No software? No problem:
- Use your carrier or VOIP system’s missed‑call text‑back feature if available, or route missed calls to a Google Voice number with SMS enabled and send Touch‑1 manually until you install automation.
Solo‑Operator Batch Rhythm (How to Run This Between Jobs)
You can’t stop every five minutes. Batch the work without blowing the clock.
- Set a repeating 30‑minute timer during business hours.
- When it buzzes, clear the queue:
- Check missed calls and new messages in the last 30 minutes.
- For each lead not yet booked, confirm Touch 1 fired, place the Touch‑2 call/voicemail, and schedule the Touch‑3 text to go at minute 12–15.
- Log the outcome (Booked / Call‑Back Requested / No Response) and the time of first touch.
- Goal: under 1 minute of hands‑on work per lead on average (Touch 1 is automated; Touch 2 is a 15‑second voicemail if no connect; Touch 3 is a saved template).
Capacity‑Safe Promises (Offer A + Backup, Not Wishes)
Never promise a window you can’t keep. Offer one likely window and one safe backup.
Use this phrasing:
- "I can likely get there today after [TIME], and I’m holding [BACKUP TIME] tomorrow just in case."
- "Today if schedule allows; definitely tomorrow morning. Which works?"
Why it matters:
- You protect trust (show early vs. show late).
- You reduce next‑day pileups of "first thing" promises.

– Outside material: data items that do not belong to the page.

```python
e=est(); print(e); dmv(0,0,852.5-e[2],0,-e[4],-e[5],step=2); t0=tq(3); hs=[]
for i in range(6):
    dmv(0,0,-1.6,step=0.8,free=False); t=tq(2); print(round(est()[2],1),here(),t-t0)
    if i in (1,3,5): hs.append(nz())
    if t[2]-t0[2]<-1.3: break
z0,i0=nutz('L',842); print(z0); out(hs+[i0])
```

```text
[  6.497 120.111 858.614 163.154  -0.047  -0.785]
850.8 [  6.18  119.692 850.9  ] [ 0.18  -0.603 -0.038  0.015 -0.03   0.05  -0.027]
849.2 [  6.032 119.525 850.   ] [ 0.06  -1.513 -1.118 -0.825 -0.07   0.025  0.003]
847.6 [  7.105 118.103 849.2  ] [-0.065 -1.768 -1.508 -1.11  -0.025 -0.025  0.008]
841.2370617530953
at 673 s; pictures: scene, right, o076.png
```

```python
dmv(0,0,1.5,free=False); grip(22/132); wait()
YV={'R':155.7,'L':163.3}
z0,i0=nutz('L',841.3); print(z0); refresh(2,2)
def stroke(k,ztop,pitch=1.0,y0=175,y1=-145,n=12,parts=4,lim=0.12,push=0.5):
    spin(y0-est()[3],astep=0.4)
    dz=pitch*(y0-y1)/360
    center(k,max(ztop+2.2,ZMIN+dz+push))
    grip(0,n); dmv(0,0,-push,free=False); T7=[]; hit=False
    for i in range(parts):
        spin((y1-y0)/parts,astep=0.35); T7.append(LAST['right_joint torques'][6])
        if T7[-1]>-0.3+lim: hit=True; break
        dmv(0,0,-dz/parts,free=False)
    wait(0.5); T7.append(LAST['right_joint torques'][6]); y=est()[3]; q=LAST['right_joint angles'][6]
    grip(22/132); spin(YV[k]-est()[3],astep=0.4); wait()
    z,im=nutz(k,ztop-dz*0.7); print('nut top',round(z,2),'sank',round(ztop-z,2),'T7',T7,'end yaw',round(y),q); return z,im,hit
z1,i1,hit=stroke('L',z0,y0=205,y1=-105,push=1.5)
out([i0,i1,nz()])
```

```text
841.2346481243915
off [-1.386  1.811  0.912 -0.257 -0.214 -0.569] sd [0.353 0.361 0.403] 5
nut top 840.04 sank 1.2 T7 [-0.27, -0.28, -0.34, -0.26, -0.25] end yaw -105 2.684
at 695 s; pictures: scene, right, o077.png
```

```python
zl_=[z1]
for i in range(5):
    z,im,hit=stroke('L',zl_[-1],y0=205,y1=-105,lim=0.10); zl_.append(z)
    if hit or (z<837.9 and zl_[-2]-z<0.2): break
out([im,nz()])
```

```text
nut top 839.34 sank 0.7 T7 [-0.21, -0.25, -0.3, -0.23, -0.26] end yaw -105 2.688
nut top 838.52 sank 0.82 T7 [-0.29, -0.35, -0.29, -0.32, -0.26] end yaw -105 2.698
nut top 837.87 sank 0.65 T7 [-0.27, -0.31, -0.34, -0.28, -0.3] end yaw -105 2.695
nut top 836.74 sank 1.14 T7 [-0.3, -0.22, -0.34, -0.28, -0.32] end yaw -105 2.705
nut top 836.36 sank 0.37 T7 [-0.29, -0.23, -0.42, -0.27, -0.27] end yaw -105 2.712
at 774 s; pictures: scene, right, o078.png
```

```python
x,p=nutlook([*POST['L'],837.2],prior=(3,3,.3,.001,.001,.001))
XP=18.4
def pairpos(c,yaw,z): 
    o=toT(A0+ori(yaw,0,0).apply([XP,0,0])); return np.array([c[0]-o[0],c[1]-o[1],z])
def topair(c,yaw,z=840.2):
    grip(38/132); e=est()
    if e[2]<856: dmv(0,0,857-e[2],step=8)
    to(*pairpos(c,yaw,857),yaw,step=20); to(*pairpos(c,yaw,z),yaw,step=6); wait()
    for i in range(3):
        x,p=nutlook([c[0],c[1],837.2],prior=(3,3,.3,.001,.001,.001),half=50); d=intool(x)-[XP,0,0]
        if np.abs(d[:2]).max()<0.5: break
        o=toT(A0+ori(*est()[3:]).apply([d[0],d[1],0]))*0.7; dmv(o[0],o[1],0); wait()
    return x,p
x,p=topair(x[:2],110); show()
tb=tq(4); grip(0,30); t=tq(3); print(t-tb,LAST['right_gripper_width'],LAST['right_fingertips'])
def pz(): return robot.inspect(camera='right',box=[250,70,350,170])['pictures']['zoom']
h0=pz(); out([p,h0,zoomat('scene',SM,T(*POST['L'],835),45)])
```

- You still create urgency by offering a near‑term slot and a fallback.
Add a rule:
- If you’re inside two hours of any promised window, send a quick text update ("running 30 minutes behind — want to keep today or take the [BACKUP TIME] tomorrow?").
Compliance, Without the Jargon
Keep it simple and you’ll stay out of trouble:
- Identify yourself in the first message: "This is [NAME] from [BUSINESS]."
- If you’ll send more than one follow‑up, include opt‑out language: "Reply STOP to opt out."
- Respect quiet hours for marketing sequences (commonly 9 PM–8 AM). Responding to someone who contacted you first is service, not marketing — still keep messages short and necessary.
- Keep records: your software should log timestamps and message copies by lead. Don’t move conversations to personal phones where they won’t be captured.
This isn’t legal advice; it’s the practical floor most shops use. When in doubt, keep messages brief, helpful, and only about the customer’s inquiry.
Track and Improve (Benchmarks, Logger, Weekly Review)
Decide the targets, log the reality, then tune.
Targets to start with:
- First‑touch under 5 minutes during business hours (aim for ≥85% of in‑hours leads).
- All three touches within 15 minutes if not yet connected.
- After‑hours acknowledgement within 15 minutes (auto‑reply).
- Booking rate from inbound calls/messages: baseline it now; expect lift once the system runs consistently.
One‑sheet logger (columns):
- Date / Time
- Lead Source (Phone, LSA Message, Web Form, Angi, Thumbtack, etc.)
- Service Requested
- First‑Touch Timestamp (min:sec from initial ping)
- Touch 2 Done? (Y/N)
- Touch 3 Done? (Y/N)
- Outcome (Booked / Call‑Back Requested / No Response)
- Booked Window Chosen (A/B)
Weekly review (15 minutes):
- Circle any first‑touches >5 minutes. Why? (No signal? No automation? Timer missed?) Fix the cause.
- Compare booking by source. If Angi responds best to text, lead with text. If Google Ads prefers calls, bias earlier to the dial.
- If no response after Touch 3: move the lead to your standard 2‑day, multi‑touch nurture (separate from this rapid‑response play).